A Narração II

Crônica: O cotidiano visto por olhos especiais

Outro gênero da narrativa no qual podemos identificar a apresentação de acontecimentos, sem que haja, a elaboração e o aprofundamento encontrados em uma narrativa, é a crônica.

Diferentes tipos de crônica
A crônica pode receber diferentes classificações, dependendo do tema por ela desenvolvido. Assim, fala-se da crônica mundana (trata de fatos ou acontecimentos característicos de uma sociedade), lírica (expressão de um estado de espírito do cronista), filosófica (reflexão a partir de um fato ou evento), humorística (visão irônica ou cômica dos fatos apresentados) e jornalística (apresentação periódica de aspectos particulares de noticias ou fatos; pode ser policial, esportiva, política etc.).

Veja um exemplo de crônica que pode ser definida como mundana, porque seu autor enumera uma serie de fatos desagradáveis que, cotidianamente, nos fazem perder o bom humor.

Desabafo

“Desculpem-me, mas não dá pra fazer uma cronicazinha divertida hoje. Simplesmente não dá. Não tem como disfarçar: esta é uma típica manhã de segunda-feira. A começar pela luz acesa da sala que esqueci ontem à noite. Seis recados para serem respondidos na secretária eletrônica. Recados chatos. Contas para pagar que venceram ontem. Estou nervoso. Estou zangado.
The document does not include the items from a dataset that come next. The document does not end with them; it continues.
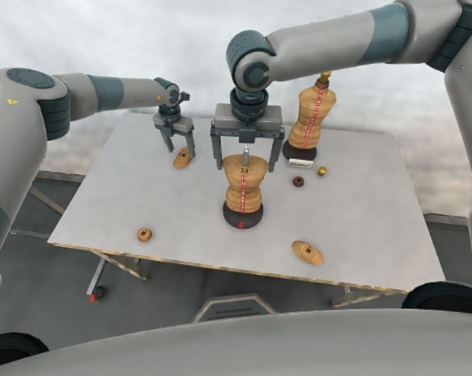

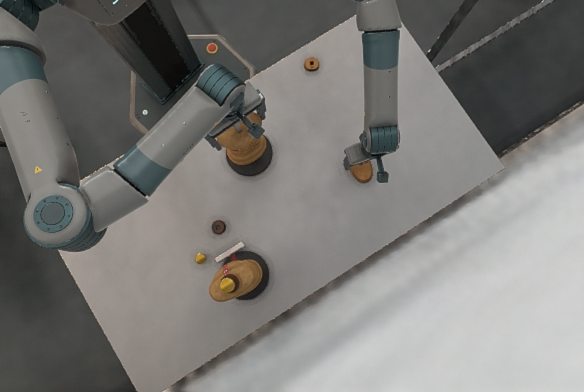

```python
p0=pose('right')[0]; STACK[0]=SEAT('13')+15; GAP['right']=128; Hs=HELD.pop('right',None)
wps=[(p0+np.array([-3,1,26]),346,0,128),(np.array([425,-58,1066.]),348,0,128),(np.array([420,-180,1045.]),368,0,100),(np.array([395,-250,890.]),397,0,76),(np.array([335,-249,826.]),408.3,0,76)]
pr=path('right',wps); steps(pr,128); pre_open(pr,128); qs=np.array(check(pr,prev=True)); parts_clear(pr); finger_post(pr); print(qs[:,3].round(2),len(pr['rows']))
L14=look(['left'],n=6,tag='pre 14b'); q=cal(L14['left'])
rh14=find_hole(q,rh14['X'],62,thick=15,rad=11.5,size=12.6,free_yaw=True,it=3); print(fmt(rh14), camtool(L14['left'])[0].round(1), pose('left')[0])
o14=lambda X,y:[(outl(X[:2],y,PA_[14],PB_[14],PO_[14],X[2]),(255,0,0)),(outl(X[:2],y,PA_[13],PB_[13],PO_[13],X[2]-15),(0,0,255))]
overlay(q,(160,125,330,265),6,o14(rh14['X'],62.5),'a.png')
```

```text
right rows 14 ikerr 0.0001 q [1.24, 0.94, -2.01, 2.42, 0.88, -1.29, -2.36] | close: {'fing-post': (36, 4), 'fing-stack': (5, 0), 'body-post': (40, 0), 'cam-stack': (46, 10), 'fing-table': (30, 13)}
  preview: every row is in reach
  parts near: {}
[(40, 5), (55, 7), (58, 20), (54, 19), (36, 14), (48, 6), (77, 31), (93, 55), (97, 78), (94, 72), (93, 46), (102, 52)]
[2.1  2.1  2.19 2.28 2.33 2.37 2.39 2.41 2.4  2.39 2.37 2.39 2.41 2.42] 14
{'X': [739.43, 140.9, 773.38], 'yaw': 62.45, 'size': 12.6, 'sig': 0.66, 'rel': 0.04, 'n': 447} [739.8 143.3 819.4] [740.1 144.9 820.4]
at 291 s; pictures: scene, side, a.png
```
É preciso denunciar os crimes que a vida moderna comete contra a criatura humana. Lembrei-me de uma crônica dos anos 60 do Paulo Mendes Campos. ‘Coisas abomináveis’. Ele lista as violências cometidas contra o pobre bicho-homem, da vacina antivariólica à ‘moça que não sabe que mulher só pode falar um palavrão por semana’. Mas é preciso atualizar a lista das coisas abomináveis. Aqui vai meu grito de guerra.

Os reality shows. Ficar ouvindo conversa de gente que comenta os reality shows. Ir a um restaurante e sentar à mesa ao lado de seres que participaram de reality shows. Chegar em casa e reparar que só tem um recado na secretária eletrônica no domingo.
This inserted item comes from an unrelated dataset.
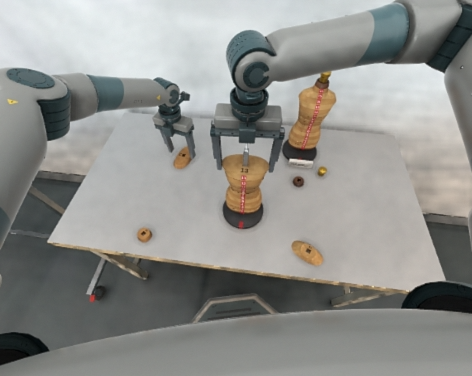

O recado é de alguém querendo vender plano de saúde. Fila pra pagar estacionamento em shopping Center. Boleto bancário. Carnê do IPVA e do IPTU. Gente que fura a fila. Engarrafamento em São Paulo. Engarrafamento naquelas ruazinhas de Botafogo. Motorista que enfia o carro na sua frente. Motorista que rouba a sua vaga. Fila de repartição pública. Funcionário que repete que o expediente acabou e que é pra voltar no dia seguinte. Gerente de banco que quando você pergunta se o dólar vai subir ele responde que ‘pode baixar, subir ou continuar n mesmo patamar’. Acampar em Mauá com chuva. [...] Perder a carteira. Perder a chave de casa. Ir ao dentista. Conta de dentista. Jornal largando tinta. Meia molhada.
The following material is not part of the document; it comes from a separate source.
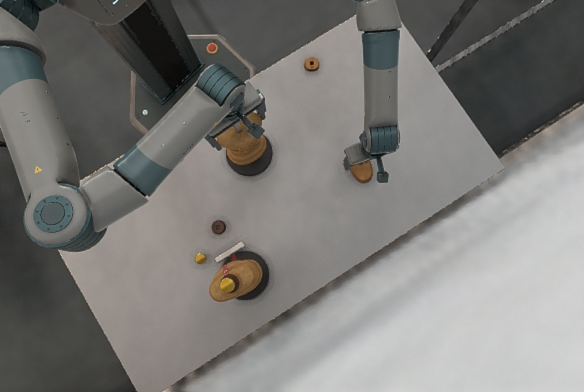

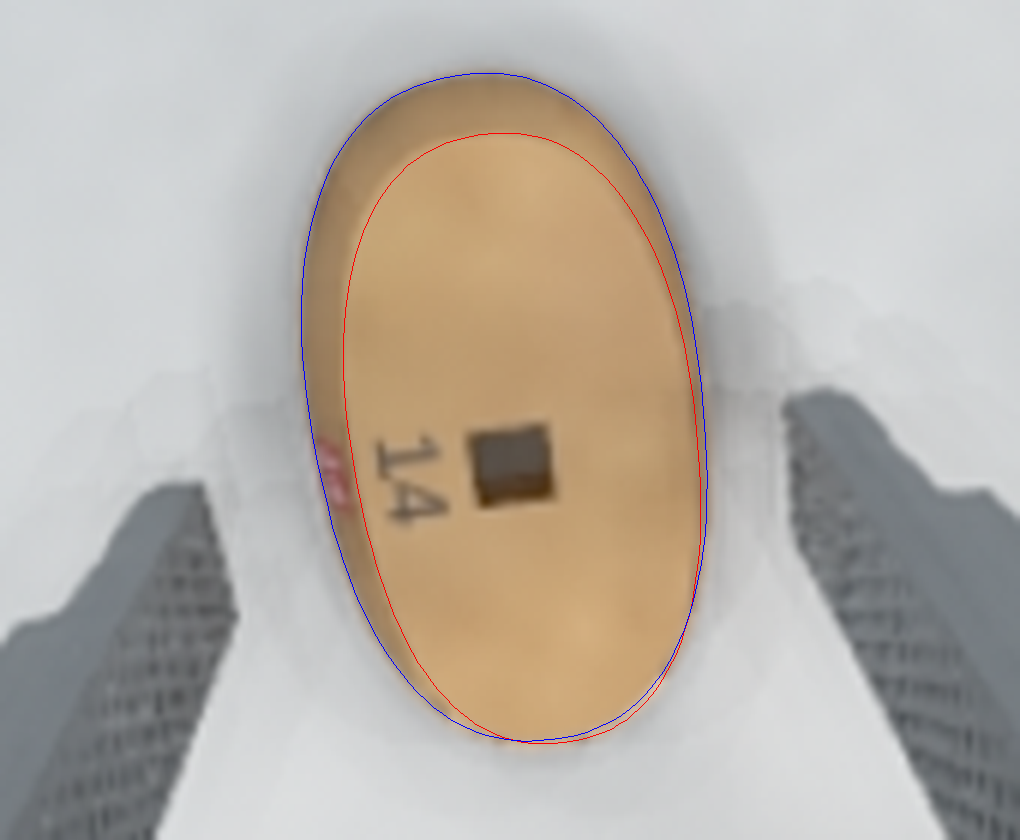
Chega! Na próxima crônica, prometo escrever sobre as coisas maravilhosas da vida no planeta. E obrigado por ouvirem o meu desabafo.”
CARNEIRO, João Emanuel. In: Veja/RJ, 11 set. 2002.


PROPOSTA DE PRODUÇÃO DE TEXTO

Você acabou de ler uma crônica em que João Emanuel Carneiro identificou uma série de acontecimentos irritantes que acontecem com freqüência na vida de um adulto de meia-idade. No fim do texto ele promete que sua próxima crônica será sobre as coisas maravilhosas da vida no planeta.
Transcrevemos, a seguir, algumas passagens dessa crônica.

Ainda bem

“É verdade que o mundo moderno na maioria das vezes transforma nossa vida num inferno. Mas há exceções. Por exemplo:

Descobrir que o elevador já está no seu andar. Comida de restaurante entregue em casa – de preferência um bacalhau à lagareria numa tarde chuvosa de domingo. Água de geladeira. Pacote cheio de sorvete que você tinha esquecido no congelador. Aliás, como era possível a vida antes do sorvete? [...]

Um bom sofá macio. Uma longa chuveirada. Dia em que não se tem que fazer absolutamente nada. Uma brisa fresca inesperada em meio a um dia quente.”

CARNEIRO, João Emanuel. In: Veja/RJ, 11 set. 2002.


Agora é a sua vez! Escreva uma crônica em que você identifique os pequenos acontecimentos que marcam nosso dia-a-dia e nos enchem de alegria.